Alex Garland has built a career in the mind of the breathtaking public while making them wiggle in their seats. His previous hot potato, “Civil Wars”, sent chills throughout this fractive and broken nation because his thesis seems horribly plausible, perhaps even inevitable.
“Warfare” is a different beast, even if it also offers cattle out of your comfort zone and jackhammers all the raw nerves of your body. It is also thin (a little over 90 minutes), effective, concentrated and is a pure and simple technical masterpiece, sound effects with the incredible edition of arid and surrealist cinematography that sometimes makes you want to suffocate. Garland joins forces with the first director Ray Mendoza to adapt a story drawn from Mendoza’s own service tour in the war in Iraq as part of the SEAL team of the Marine 5. More specifically, the “Warfare” is inspired by the Mission of Mendoza in Ramadi 2006, in Iraq. And after seeing what he met, it is surprising that Mendoza and many in his troop escaped from their lives. Not everything did it.
“Warfare” gains the credibility and authenticity of Mendoza shares the functions of director and writer, and his influence better informs the film. The result is one of the most visceral sockets on what it is to go under a relentless enemy shot that many combat films, except “saving the private Ryan”. While Steven Spielberg’s piece of war has allowed you to come to the air from time to time, “Warfare” does not do so. It is a singular experience and concentrated on an American troop which sets up a surveillance operation in the apartment of a family where what begins as a monotonous and banal operation turns into bloody chaos because these young men (all played) are shots and attacks.
“Warfare” runs out of steam, but what is ingenious on this subject is that it is not a rah-rah-rah, GUNG-Ho film, but a sober look at what is really going on in battle, and the value and the courage of those who are uniform as well as the loss of members and life.
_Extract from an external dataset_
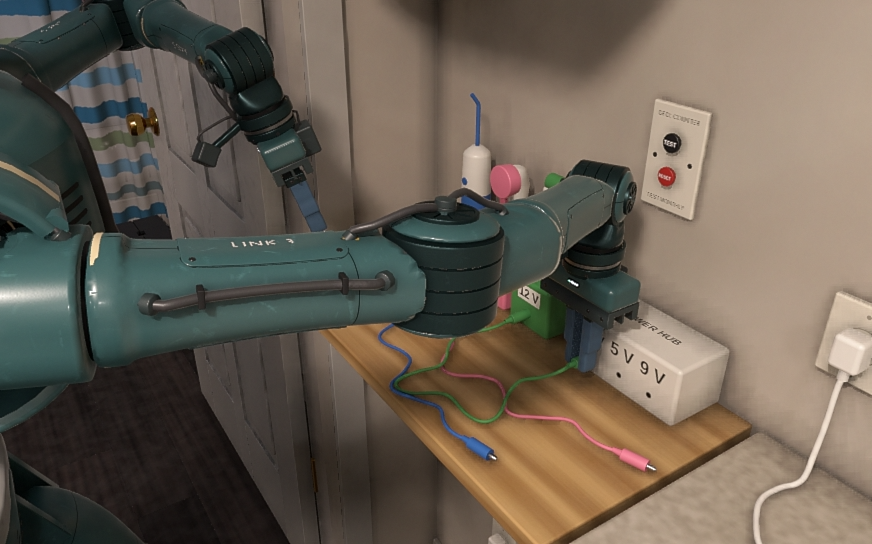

The casting is enormous and even if it is difficult of single, the actors who embark on your subconscious are of Haraon Woon-A-Tai like the Mendoza with widely wide but reasoned eyes, Cosmo Jarvis as a lead elite shooter Elliot Miller (his own, the chariot lead officer, Erik. Support. but the real stars are on the technical side here, in particular these geniuses of sound effects that perceive your ears as if you were in combat.
Contact Randy Myers to soitsrandy@gmail.com
‘WAR’
3½ stars out of 4
Notation: R (violent graphic war scenes)
With: Haraoh woon-a-tai, Will Poulter, Cosmo Jarvis, Joseph Quinn, Kit Connor, Finn Bennett
Director: Ray Mendoza, Alex Garland
Operating time: 1 hour, 35 minutes
When and where: Now playing in the bay rooms
.Details: 3½ stars out of 4; Open in theaters on April 11.